This last week has been full of new things. Scenic art is full of so many tricks and techniques to achieve the faux finishes and textures we create onstage. To recreate the texture and sheen of a rod iron fence, we mixed graphite with black paint and applied the gloppy mixture onto the wooden cutout. Once dry, you’d sand away and most of the graphite remains giving that sheen. A coat of sealer is needed unless you want the graphite to rub off on everyone’s hands and costumes.

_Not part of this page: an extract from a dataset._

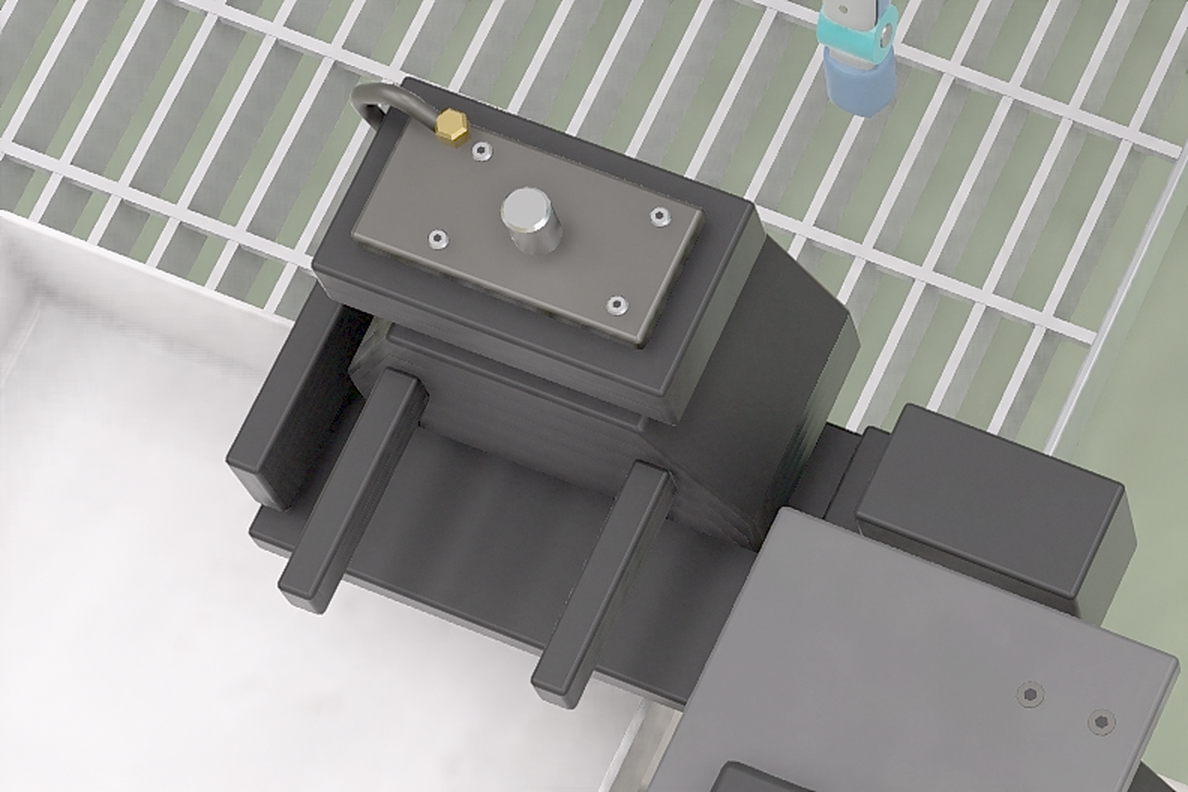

Next with my final design for the Juneteenth Banner getting approved on Friday, we started to mix colors and put them into air powered paint spray guns. I only worked with a spray gun once last summer at Cal Shakes, but I will say that I hardly remember anything. There are a lot of bits and pieces to keep track of when assembling the gun and a few knobs that control the amount of air being used, the amount of paint, and the nozzle. It will definitely take practice. Next we learned out to square a drop on the paint frame – also a new tool and method. Because the banner is long, but narrow, we got a feel for how to spray on paint evenly on the excess muslin underneath the final. However, even before we started on the final we had to learn how to drive the lifts. Having not driven a car in nine months it was hard to get back into it with no help from the joystick controls. Once we were lined up though, I will say I was more comfortable spraying than driving.
This project is on hold until I return after this week. For the main season set pieces, the paint shop has not been overwhelmed the last couple weeks and my charge, Gabriel, has set me up with Rick Anderson in the Scenic Design Studio to help him with some model boxes. I also haven’t built any model boxes in about eight-nine months so I was nervous. I was expecting him to say this is how I want you to build a ¼” model of the Bowmer, but instead he gave me the printouts and two already built, yet slightly different older boxes to compare with. I was free to go about it however I wanted and that is liberating, yet also nerve wracking. It took some getting used to being in a different space without the tools I’m familiar with. I did discover, however, that the larger shell of the theater is fairly similar to the proscenium stage we have back at Ithaca College, minus the proscenium part obviously. Today I will probably be working on making the clouds above the stage and the walls with boxes for lighting on the sides of the theater. It’s really neat to look around at Richard Hay’s immense collection of art, history, theater, and design books filling up the shelves around me while I hold some glued pieces together to dry. Let’s hope I’m keeping up a good pace!